The National Low Income Housing Coalition estimates that 6.8 million more units are needed for extremely low-income families nationally. Less housing is available for sale or to rent than at any time in the past 30 years. The shortfall is partly to blame for the rise in the unsheltered population.

At first glance, the housing shortage looks like it could be another example of market failure. After the housing crash of 2008, massive capital went into apartment construction. But these multifamily units at market rate were out of reach of many Americans. To be sure, the costs were also driven by higher material and labor costs, as well as soaring costs of land over the past decade.


The shortfall hearkens back to the Great Depression, when many families were left destitute.

The New Deal responded by building massive, though usually segregated, housing projects (Yesler Terrace in Seattle was the first racially integrated project in the United States when it was completed in 1940; it’s now being redeveloped to increase low-income units). This enterprise continued under President Lyndon Johnson’s “Great Society.”

Yet high crime in such notorious projects as Cabrini Green in Chicago and conservative and centrist presidential administrations after 1981 put an end to such grandiose efforts.

One replacement was the Clinton administration’s Hope VI, with housing on a smaller scale and with low-income units mixed with market-rate units. While this saw some individual successes, about 200,000 low-income apartments were eliminated, according to the Center on Budget and Policy Priorities.

In 1998, Congress passed the Faircloth Amendment to the 1937 Housing Act, which prohibits net increases in public housing.

Housing affordability has also become a roadblock to those once headed securely to the middle class.


After World War II, federal loan guarantees allowed millions of mostly white Americans to buy starter homes. This became the largest source of family wealth and people were able to move up to bigger, better houses as their economic fortunes improved.

But a combination of technology, industry consolidation and job losses from trade have eliminated huge numbers of middle-wage positions. Rungs have been sawed off the ladder up unless one works in a few sectors, such as finance or STEM.

Partly as a result, few homebuilders are now engaged in building starter homes. Rising labor and material costs, along with higher regulatory costs, also mean no more Levittowns (the prototypical starter-home subdivisions).

President Biden is moving on two fronts. First, he installed a new head of the Federal Housing Finance Agency who is committed to expanding loans to lower income homebuyers. Second, he wants to invest $318 billion in housing as part of his infrastructure plan. The aim is to produce or preserve 2 million low-income homes.

Meanwhile, Rep. Alexandria Ocasio-Cortez, Democrat of New York, has introduced a bill to repeal the Faircloth limits on new public housing construction. Both Biden’s plan and AOC’s legislation will have to get past Republican opposition.

The Urban Institute builds on these recommendations and adds others. For example, provide adequate funding to preserve existing low-income units; provide full replacement of low-income units in mixed-income redevelopments; engage tenants in redevelopment plans, and implement best practices in tenant relocations.


To the extent that conservatives admit a low-income housing problem, they blame liberal regulation. Or say that people should engage in home sharing.

Critics on the left argue that money alone won’t address the problem.

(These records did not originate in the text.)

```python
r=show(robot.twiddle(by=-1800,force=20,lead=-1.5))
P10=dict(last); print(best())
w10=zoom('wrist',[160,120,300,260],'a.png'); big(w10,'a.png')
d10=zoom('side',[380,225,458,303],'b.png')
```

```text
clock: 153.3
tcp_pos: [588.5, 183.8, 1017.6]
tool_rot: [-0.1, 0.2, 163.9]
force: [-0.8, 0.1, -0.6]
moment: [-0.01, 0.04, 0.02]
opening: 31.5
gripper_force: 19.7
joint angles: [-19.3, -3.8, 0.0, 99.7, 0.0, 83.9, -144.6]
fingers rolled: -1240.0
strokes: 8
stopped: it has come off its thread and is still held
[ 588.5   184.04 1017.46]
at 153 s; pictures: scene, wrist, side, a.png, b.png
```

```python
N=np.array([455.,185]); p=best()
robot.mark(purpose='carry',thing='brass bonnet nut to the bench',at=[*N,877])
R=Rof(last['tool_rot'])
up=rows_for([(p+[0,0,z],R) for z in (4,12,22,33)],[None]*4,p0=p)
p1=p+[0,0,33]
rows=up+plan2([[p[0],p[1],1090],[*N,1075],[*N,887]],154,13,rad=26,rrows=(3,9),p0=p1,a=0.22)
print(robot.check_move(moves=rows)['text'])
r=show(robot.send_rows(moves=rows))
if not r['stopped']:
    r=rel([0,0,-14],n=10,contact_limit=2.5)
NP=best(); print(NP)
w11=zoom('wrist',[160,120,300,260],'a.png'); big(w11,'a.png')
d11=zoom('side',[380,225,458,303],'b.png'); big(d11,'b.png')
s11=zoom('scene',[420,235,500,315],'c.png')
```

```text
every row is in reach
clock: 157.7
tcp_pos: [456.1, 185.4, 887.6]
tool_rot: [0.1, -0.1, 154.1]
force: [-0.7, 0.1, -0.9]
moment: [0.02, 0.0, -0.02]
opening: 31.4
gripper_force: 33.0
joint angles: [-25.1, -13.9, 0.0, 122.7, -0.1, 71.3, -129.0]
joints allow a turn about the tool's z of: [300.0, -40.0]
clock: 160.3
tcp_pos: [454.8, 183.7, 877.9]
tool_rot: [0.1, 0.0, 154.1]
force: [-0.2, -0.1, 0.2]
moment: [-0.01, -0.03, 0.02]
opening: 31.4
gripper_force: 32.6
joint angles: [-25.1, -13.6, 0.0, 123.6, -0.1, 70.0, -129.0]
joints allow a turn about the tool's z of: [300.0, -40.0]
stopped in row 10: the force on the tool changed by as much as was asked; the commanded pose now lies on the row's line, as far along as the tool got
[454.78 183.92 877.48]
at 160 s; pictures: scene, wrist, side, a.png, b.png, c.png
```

They advocate denser zoning and overcoming opposition to rezoning from NIMBYs in single-family neighborhoods. At the most extreme, the left wants to ban single-family zoning. To them, the status quo builds on a history of exclusionary policies, including redlining and deed covenants, aimed at keeping out minorities.

The history is undeniable and today liberal-left policies will play well (at least rhetorically) in blue Seattle. But like defunding the police, a war against single-family zoning pretty much ensures national Republican advantages.

But even if Republicans win the Congress in 2022 and the White House in 2024, the problem won’t go away.

Whether you call it affordable housing or low-income housing, the shortfall is an American crisis that requires major policy changes.